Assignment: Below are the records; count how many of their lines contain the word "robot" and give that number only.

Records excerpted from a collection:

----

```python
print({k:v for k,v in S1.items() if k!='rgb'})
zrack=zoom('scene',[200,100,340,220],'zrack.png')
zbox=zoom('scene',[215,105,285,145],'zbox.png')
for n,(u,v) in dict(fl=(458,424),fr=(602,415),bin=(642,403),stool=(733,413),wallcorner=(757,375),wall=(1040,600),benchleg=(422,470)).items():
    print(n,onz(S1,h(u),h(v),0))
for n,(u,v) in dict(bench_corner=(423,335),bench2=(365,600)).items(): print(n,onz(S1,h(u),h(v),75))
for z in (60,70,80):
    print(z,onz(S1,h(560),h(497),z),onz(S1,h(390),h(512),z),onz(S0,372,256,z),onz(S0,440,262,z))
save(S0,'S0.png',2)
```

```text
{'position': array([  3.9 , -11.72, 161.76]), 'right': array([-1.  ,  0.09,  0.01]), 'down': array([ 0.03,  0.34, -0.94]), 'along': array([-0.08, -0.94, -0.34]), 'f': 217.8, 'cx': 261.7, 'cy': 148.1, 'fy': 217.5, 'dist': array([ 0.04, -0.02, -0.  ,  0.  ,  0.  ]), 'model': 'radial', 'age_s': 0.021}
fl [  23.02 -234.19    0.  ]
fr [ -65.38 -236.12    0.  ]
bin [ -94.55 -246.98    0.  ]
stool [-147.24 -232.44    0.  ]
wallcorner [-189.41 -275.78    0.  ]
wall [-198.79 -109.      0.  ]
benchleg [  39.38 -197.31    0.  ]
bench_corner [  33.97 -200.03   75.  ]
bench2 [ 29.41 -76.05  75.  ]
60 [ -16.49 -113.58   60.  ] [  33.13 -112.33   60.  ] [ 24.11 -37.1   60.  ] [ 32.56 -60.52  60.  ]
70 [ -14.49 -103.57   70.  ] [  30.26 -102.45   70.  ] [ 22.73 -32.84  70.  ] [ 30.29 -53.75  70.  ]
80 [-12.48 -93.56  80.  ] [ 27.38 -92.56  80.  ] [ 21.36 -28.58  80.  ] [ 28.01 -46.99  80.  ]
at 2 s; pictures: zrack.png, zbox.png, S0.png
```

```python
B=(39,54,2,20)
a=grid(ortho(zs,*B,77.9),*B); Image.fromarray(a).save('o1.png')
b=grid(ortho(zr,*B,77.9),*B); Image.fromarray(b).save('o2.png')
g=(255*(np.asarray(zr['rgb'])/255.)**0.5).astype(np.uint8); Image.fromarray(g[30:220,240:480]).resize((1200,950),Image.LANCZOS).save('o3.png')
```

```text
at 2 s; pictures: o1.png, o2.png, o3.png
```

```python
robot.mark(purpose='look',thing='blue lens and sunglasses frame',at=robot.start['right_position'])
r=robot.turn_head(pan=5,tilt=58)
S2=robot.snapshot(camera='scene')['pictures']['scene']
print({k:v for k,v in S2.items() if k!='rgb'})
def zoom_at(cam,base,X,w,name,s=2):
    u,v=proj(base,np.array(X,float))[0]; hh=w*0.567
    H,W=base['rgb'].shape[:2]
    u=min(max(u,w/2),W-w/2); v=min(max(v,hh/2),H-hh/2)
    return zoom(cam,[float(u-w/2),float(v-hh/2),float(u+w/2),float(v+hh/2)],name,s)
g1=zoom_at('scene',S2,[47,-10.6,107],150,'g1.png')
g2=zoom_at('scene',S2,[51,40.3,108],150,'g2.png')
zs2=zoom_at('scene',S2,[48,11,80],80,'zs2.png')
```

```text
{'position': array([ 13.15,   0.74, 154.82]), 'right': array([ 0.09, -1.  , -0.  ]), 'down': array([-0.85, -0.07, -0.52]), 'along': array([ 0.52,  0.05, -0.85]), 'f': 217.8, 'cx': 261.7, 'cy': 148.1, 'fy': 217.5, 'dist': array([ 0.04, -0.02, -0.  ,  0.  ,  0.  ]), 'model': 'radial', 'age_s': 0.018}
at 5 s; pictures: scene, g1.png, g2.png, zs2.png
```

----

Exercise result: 3